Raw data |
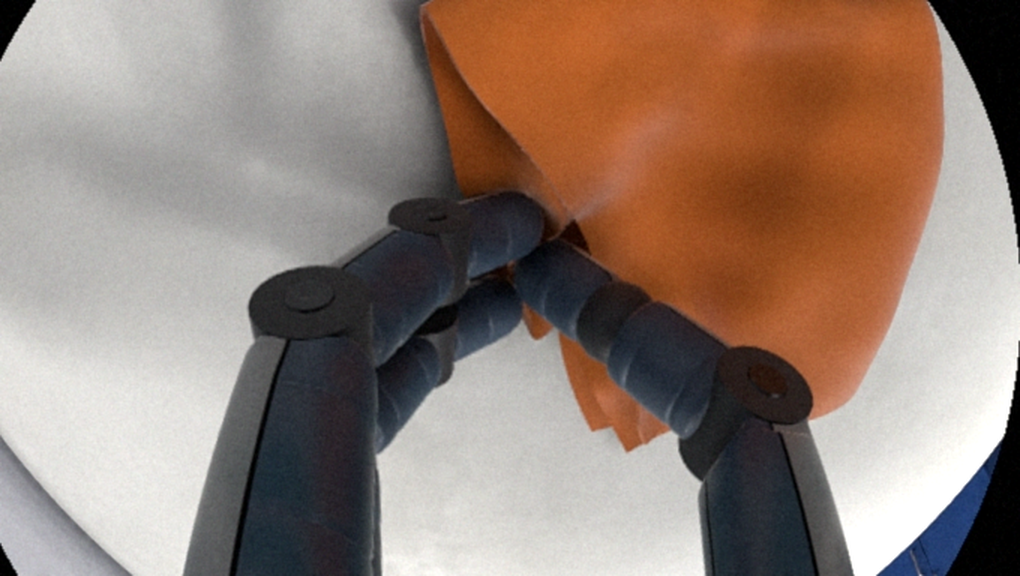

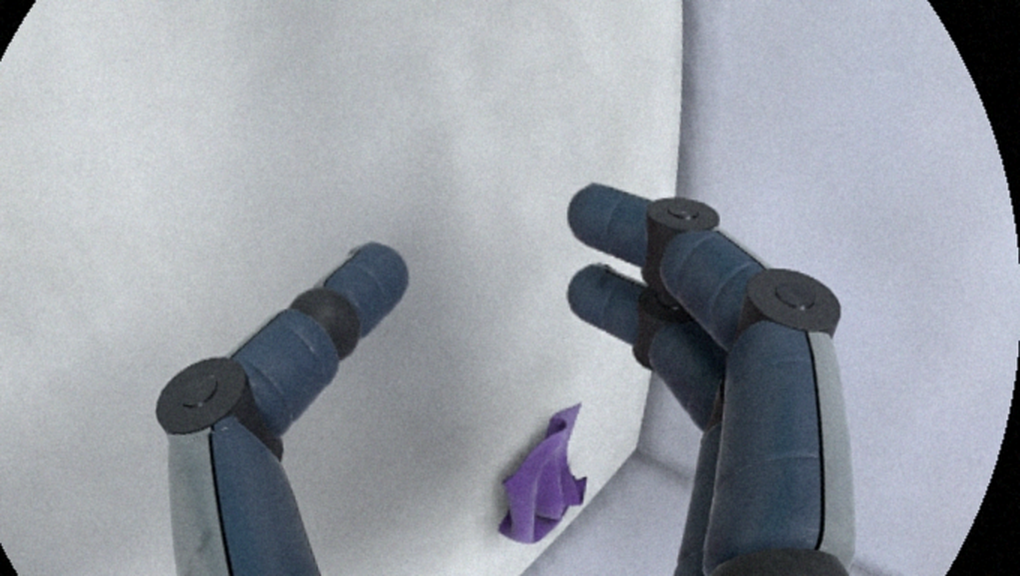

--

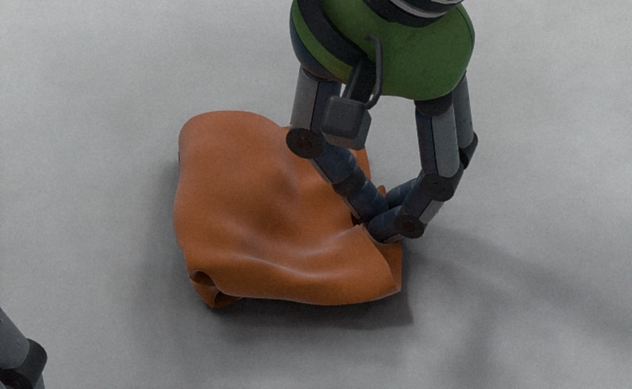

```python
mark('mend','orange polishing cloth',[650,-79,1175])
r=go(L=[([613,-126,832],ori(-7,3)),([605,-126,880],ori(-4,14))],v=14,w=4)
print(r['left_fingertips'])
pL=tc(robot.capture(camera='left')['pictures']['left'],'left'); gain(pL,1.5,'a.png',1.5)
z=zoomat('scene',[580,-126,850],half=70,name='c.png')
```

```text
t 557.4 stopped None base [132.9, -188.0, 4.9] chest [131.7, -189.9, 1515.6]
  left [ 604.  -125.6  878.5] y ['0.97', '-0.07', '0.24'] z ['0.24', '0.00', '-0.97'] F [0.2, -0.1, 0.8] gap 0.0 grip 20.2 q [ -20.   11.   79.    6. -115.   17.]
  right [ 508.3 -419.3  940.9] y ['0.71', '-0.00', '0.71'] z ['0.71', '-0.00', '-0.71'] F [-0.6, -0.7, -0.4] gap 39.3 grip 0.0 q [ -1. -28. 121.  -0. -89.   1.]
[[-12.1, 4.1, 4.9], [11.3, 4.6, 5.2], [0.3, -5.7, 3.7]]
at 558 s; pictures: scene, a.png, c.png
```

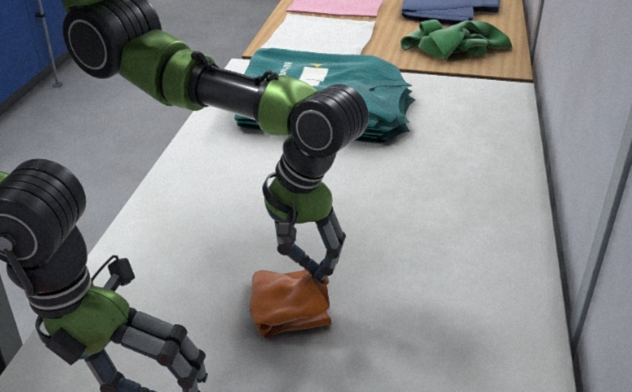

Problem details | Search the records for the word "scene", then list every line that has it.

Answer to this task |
z=zoomat('scene',[580,-126,850],half=70,name='c.png')
at 558 s; pictures: scene, a.png, c.png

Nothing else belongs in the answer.